L'avantage du Canada en matière de ressources n'est qu'un point de départ

À l'aube d'un automne déterminant, les questions entourant le commerce, la sécurité économique et la relation du Canada avec les États-Unis prennent une urgence nouvelle. Les minéraux critiques offrent un aperçu révélateur de ce qui s'en vient. Même si le Canada traverse l'une des périodes les plus difficiles de son histoire commerciale avec les États-Unis, le gouvernement américain continue d'investir directement dans des projets canadiens de minéraux critiques.
Washington ne considère pas l'accès aux minéraux critiques comme une simple question commerciale, mais bien comme un impératif de sécurité nationale et économique.
En vertu du Defence Production Act américain, le Canada est considéré comme une source domestique, ce qui permet au Pentagone d'investir directement dans des projets canadiens. Parmi les investissements récents, notons 8,3 millions de dollars américains pour le graphite au Québec, 6,4 millions de dollars américains pour le cobalt et le bismuth dans les Territoires du Nord-Ouest, ainsi que 15,8 millions de dollars américains pour le tungstène au Yukon.
Ces montants demeurent modestes en comparaison des milliards nécessaires pour développer des mines. Mais l'orientation de la politique en dit long. Washington se montre de plus en plus disposé à agir comme investisseur, prêteur et client lorsqu'une ressource revêt une importance stratégique.
Et le marché seul pourrait ne pas suffire à résoudre le problème.
Selon l'Agence internationale de l'énergie (AIE), les investissements mondiaux dans les minéraux critiques ont chuté de 9 % en 2025, tandis que les investissements dans les métaux pour batteries ont reculé de plus de 20 %. Par ailleurs, les nouveaux projets de raffinage situés hors des pays producteurs dominants peuvent voir leurs coûts d'investissement grimper de 20 % à plus de 150 %, avec des coûts d'exploitation supérieurs d'environ 50 % en moyenne.
Les États-Unis ont mis sur pied le Project Vault, une réserve stratégique de minéraux critiques appuyée par un financement pouvant atteindre 10 milliards de dollars américains provenant de l'Export-Import Bank des États-Unis.
La constitution de stocks stratégiques permet de se prémunir contre les ruptures d'approvisionnement, tandis que les achats gouvernementaux peuvent générer de la demande. Les ententes d'écoulement (offtake) peuvent offrir une certitude de revenus. Les prêts et les prises de participation peuvent réduire le risque de financement. Ensemble, ces outils peuvent changer la donne économique quant à la réalisation d'un projet jugé stratégiquement important.
Le Canada emboîte le pas.
Ottawa a mis sur pied l'Accélérateur des minéraux critiques, doté de 2 milliards de dollars et capable de réaliser des investissements en capitaux propres, en dette et en écoulement, en plus du Fonds du premier et dernier kilomètre, pouvant atteindre 1,5 milliard de dollars. Le Canada développe également son propre stock stratégique de minéraux critiques.
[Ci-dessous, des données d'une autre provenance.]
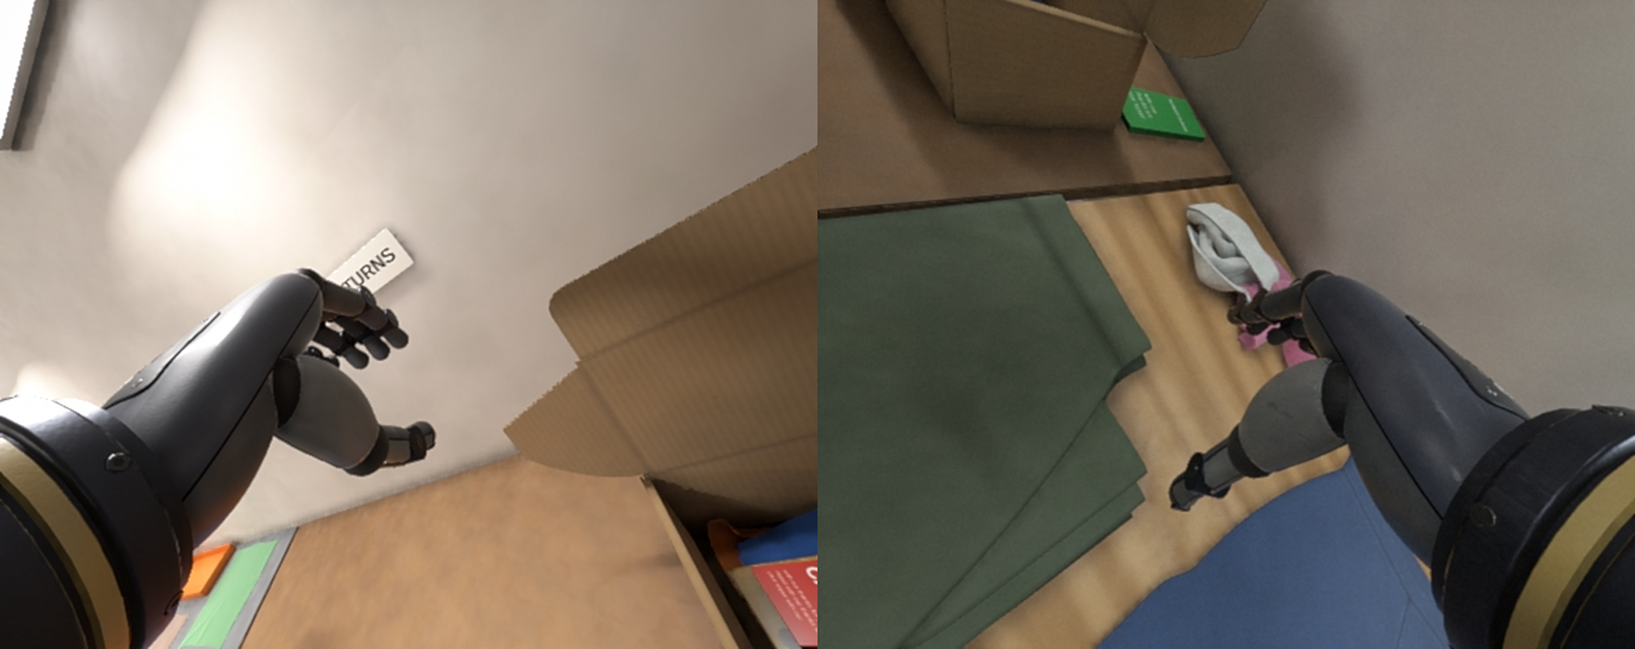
La question, à l'approche de l'automne, en est une de vitesse, d'ampleur et de stratégie.
Washington investit dans les minéraux canadiens parce que la sécurisation de ces ressources sert les intérêts économiques et de sécurité nationale des États-Unis. Le Canada devrait faire preuve de la même clarté à l'égard des siens.
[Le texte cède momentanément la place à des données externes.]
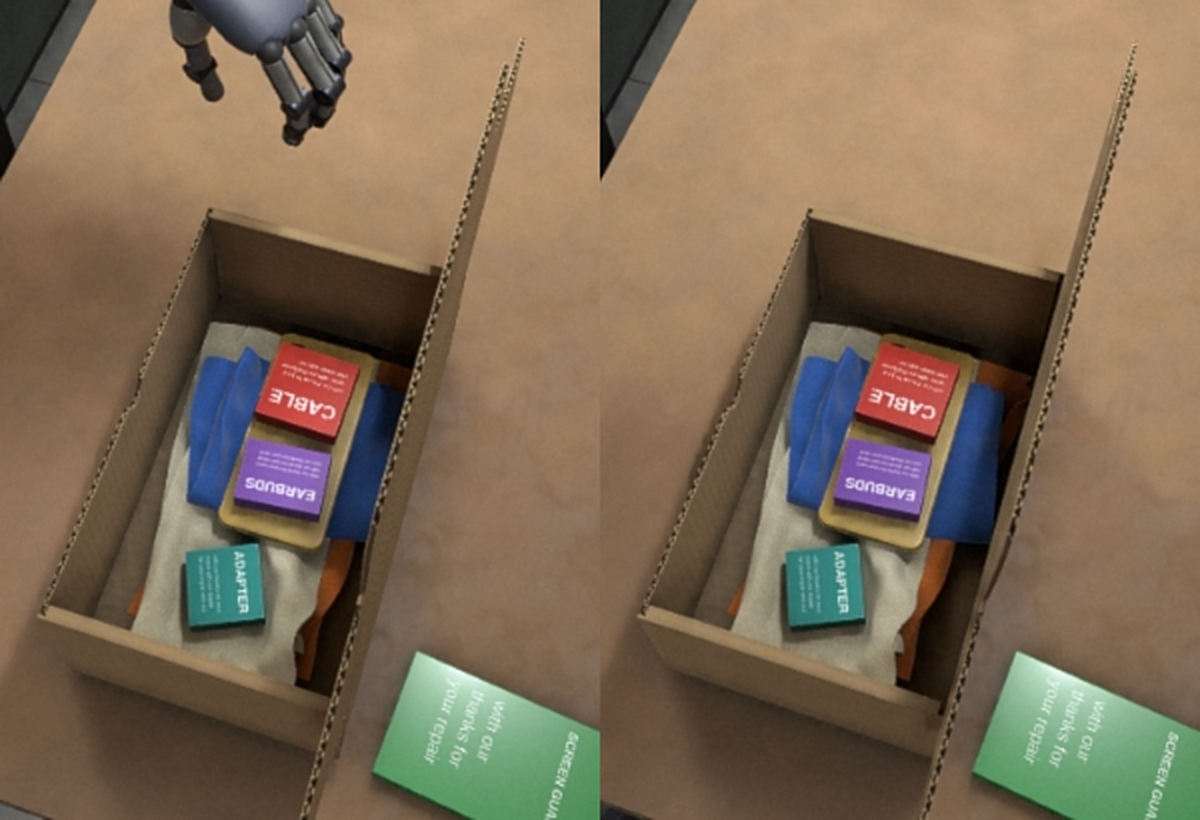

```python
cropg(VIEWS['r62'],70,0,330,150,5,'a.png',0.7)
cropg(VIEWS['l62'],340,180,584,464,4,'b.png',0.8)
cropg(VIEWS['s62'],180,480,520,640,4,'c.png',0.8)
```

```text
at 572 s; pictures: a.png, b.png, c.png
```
Quels minéraux sont essentiels à nos besoins en matière de défense et d'industrie? Quels projets canadiens sont suffisamment stratégiques pour justifier une intervention? Que devrions-nous mettre en réserve? Où avons-nous besoin de transformation domestique? Et où devrions-nous établir des partenariats avec nos alliés?
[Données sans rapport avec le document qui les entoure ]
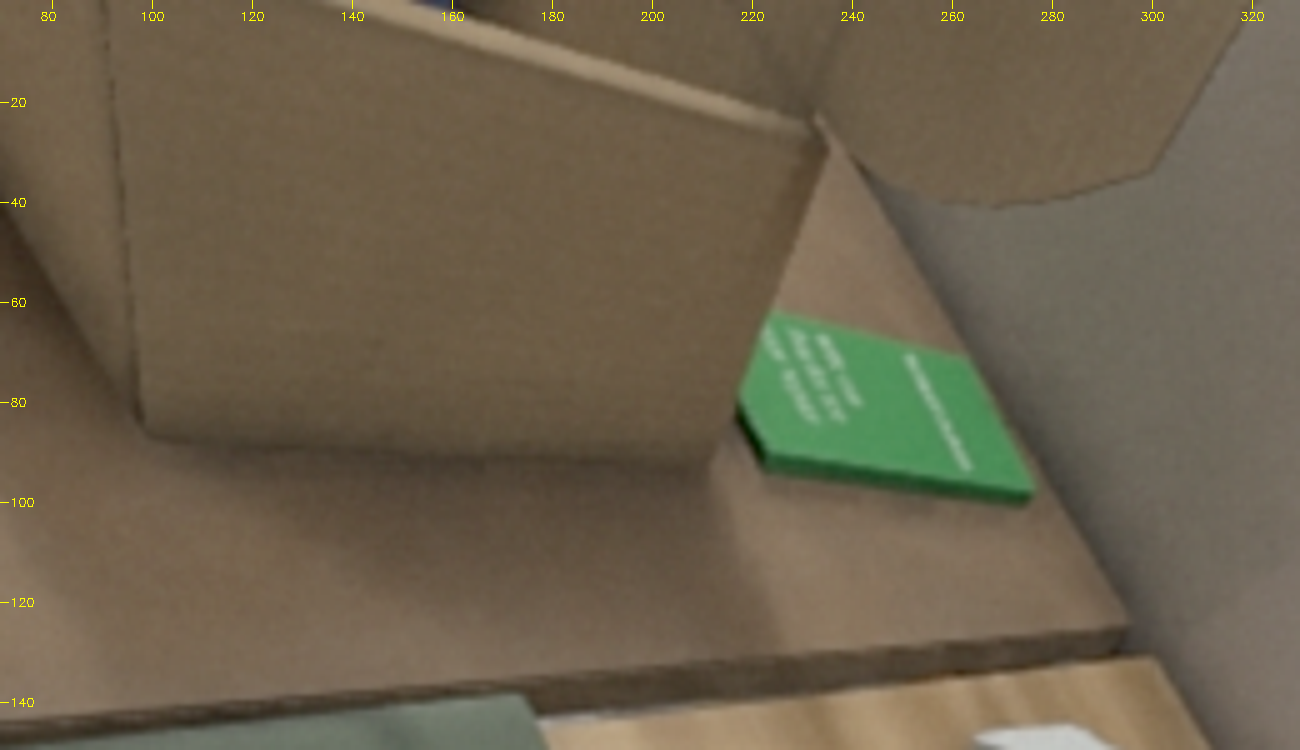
Posséder des minéraux critiques n'équivaut pas à contrôler une chaîne d'approvisionnement en minéraux critiques.
Le Canada dispose d'un avantage extraordinaire sur le plan des ressources. Le défi consiste maintenant à transformer cet avantage en projets, en chaînes d'approvisionnement et en force économique durable.
Nous devons faire preuve d'autant de sens stratégique à l'égard de nos ressources que les pays qui les convoitent.